Dr. Richard Pan, a former state senator, speaks at a news conference after visiting a Kaiser Permanente warehouse in Downey on March 18, 2023. Photo by Ringo Chiu, AP Photo
In summary
Republican Rep. Kevin Kiley has garnered his most well-known Democratic challenger yet in Dr. Richard Pan, the former state senator who once made national headlines for going toe-to-toe with Robert F. Kennedy Jr. as California pushed to enforce school vaccine mandates.
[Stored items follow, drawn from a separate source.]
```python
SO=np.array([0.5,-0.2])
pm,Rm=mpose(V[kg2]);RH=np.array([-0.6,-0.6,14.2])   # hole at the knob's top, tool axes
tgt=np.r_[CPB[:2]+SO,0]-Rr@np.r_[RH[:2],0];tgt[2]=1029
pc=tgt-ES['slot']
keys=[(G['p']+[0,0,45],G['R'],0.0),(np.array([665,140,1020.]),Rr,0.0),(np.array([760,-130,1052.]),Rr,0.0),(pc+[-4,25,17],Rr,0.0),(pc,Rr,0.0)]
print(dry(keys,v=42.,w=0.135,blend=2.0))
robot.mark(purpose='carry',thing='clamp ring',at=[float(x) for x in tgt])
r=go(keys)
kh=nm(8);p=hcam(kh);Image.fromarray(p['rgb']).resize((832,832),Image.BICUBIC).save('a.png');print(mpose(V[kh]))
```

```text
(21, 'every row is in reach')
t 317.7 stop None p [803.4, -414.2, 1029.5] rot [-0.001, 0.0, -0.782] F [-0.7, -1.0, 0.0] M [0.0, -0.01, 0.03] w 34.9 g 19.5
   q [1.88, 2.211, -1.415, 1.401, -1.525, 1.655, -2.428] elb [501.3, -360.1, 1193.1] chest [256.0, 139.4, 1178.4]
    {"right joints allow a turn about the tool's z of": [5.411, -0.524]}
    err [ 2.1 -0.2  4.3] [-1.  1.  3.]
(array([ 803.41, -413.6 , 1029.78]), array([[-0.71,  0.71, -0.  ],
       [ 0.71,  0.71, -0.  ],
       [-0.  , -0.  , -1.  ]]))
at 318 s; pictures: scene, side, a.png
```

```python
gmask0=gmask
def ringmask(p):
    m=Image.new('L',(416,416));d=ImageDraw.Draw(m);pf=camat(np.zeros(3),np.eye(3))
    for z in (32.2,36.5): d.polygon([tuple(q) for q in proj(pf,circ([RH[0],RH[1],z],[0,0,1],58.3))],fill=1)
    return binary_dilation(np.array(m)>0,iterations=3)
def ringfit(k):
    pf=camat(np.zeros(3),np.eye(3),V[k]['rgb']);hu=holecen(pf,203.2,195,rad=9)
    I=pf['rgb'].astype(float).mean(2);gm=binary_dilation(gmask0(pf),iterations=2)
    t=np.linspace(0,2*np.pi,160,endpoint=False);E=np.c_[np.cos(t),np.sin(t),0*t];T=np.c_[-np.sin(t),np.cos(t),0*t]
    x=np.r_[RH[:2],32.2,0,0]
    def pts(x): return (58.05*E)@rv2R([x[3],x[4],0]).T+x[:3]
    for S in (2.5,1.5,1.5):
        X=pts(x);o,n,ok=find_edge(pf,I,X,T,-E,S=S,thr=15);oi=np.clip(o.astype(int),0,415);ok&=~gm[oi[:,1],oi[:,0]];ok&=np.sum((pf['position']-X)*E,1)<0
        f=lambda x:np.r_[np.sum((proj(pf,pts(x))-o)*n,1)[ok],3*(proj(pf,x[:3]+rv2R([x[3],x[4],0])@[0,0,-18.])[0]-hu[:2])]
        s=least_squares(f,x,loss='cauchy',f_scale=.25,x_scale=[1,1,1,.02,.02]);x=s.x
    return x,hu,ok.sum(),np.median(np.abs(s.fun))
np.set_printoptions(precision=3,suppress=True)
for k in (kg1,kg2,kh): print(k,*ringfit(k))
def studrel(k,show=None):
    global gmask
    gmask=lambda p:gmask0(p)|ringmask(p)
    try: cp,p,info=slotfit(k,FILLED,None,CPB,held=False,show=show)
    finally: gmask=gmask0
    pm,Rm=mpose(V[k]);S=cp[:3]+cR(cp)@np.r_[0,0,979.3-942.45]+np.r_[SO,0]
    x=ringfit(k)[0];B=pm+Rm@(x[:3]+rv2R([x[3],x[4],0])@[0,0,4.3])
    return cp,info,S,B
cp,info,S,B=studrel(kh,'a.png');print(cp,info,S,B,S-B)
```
Republican Rep. Kevin Kiley’s newest Democratic challenger might be even more well known to Sacramento-area voters than the two-term congressman who has represented the area since 2023.
Dr. Richard Pan, a Harvard-trained pediatrician and former state senator who made national headlines for leading California’s effort to eliminate religious and “personal belief” exemptions to school vaccine mandates, announced his candidacy for California’s 3rd Congressional District on Tuesday.
Pan and Democrats nationwide hope to hold Republicans like Kiley accountable for supporting President Donald Trump’s megabill, which over the next 10 years will cause an estimated 10 million Americans to lose health coverage under Medicaid and the Affordable Care Act, according to the nonpartisan Congressional Budget Office.
“We see a federal government that seems to be intentionally attacking health care, whether it’s taking away people’s health insurance, undermining public health to allow disease to spread, cutting research for things like cancer treatments,” Pan told CalMatters in an interview.
“As a pediatrician, I’ve spent my life really trying to keep kids and their families healthy,” he added. “I’m running for Congress to be sure that we can protect people’s health care.”
Pan joins Democrats Tyler Vandenberg, a Marine Corps veteran and former “Jeopardy!” winner, and Heidi Hall, an environmental advocate and Nevada County supervisor, who launched campaigns against Kiley earlier this year.
Proposition 50 would remake the district
Kiley’s district is one of five that would shift to favor Democrats if California voters next month approve a plan to gerrymander the state’s congressional districts – known as Proposition 50.
While the district he represents currently spans much of the California-Nevada border and is in largely rural, forested areas, the new seat would encompass many of Sacramento’s eastern neighborhoods and suburbs, including Auburn, Rancho Cordova and Folsom. The new district would also include Grass Valley, Truckee and the California portion of Lake Tahoe, as well as the Eldorado National Forest.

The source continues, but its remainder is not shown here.